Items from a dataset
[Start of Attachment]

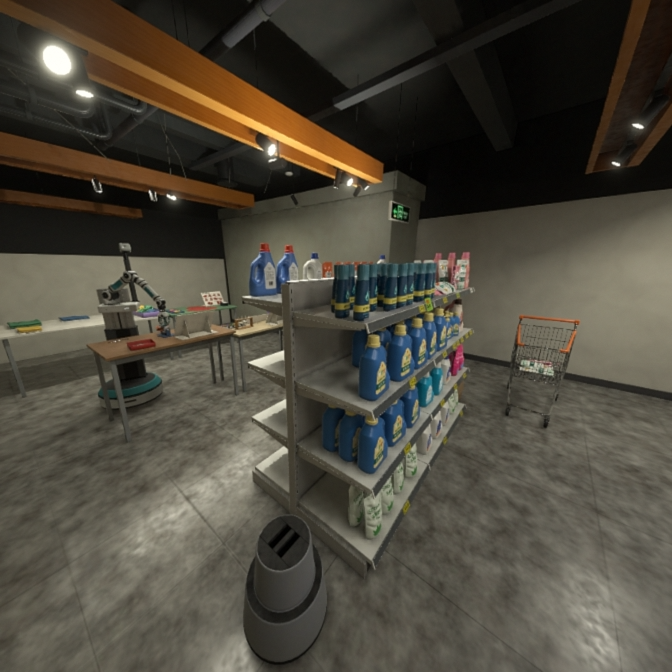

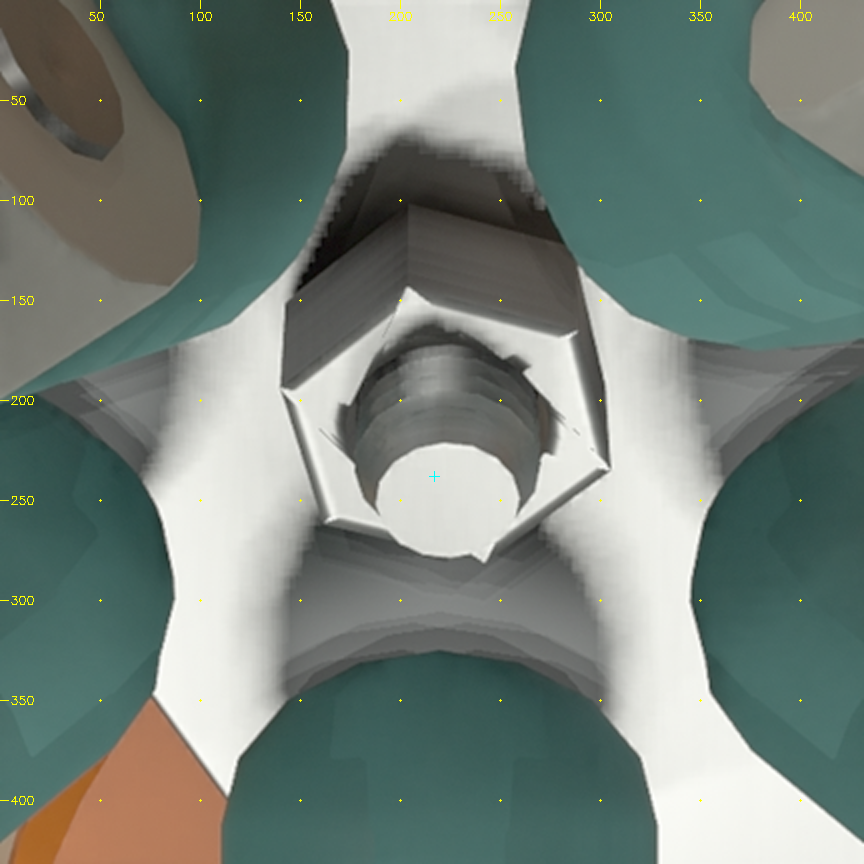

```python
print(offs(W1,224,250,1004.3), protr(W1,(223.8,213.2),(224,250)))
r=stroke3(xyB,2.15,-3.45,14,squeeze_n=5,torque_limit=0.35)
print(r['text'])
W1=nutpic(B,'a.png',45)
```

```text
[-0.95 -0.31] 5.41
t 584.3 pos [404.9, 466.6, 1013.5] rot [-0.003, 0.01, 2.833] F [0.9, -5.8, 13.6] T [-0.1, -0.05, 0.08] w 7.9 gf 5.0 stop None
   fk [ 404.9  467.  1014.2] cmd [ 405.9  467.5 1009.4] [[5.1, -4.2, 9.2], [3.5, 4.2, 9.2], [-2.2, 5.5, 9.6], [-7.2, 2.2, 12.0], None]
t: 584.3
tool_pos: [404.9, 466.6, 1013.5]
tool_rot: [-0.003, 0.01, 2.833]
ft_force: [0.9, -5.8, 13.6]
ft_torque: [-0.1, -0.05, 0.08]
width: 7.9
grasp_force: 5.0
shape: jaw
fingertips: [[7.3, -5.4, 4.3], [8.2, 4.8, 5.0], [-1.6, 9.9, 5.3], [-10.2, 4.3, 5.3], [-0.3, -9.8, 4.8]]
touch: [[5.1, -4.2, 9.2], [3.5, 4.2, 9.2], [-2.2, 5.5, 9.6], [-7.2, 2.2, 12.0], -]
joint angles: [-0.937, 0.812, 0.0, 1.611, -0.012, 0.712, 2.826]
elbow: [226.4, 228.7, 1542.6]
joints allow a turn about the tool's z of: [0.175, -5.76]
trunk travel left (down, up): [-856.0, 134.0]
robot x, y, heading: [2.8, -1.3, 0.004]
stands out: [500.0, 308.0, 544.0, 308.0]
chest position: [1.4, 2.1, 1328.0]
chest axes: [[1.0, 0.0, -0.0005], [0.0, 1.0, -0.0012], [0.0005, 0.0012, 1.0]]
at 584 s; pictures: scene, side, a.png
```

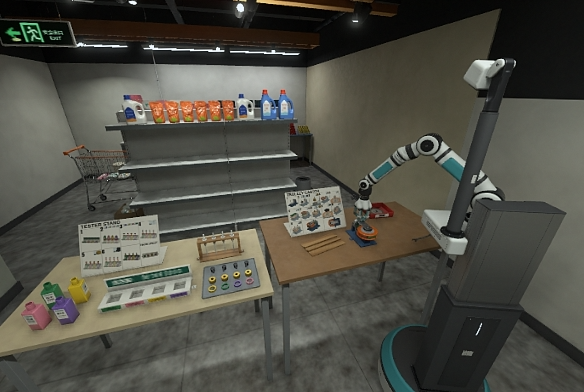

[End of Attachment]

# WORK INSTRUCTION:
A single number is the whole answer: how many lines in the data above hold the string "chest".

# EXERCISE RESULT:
2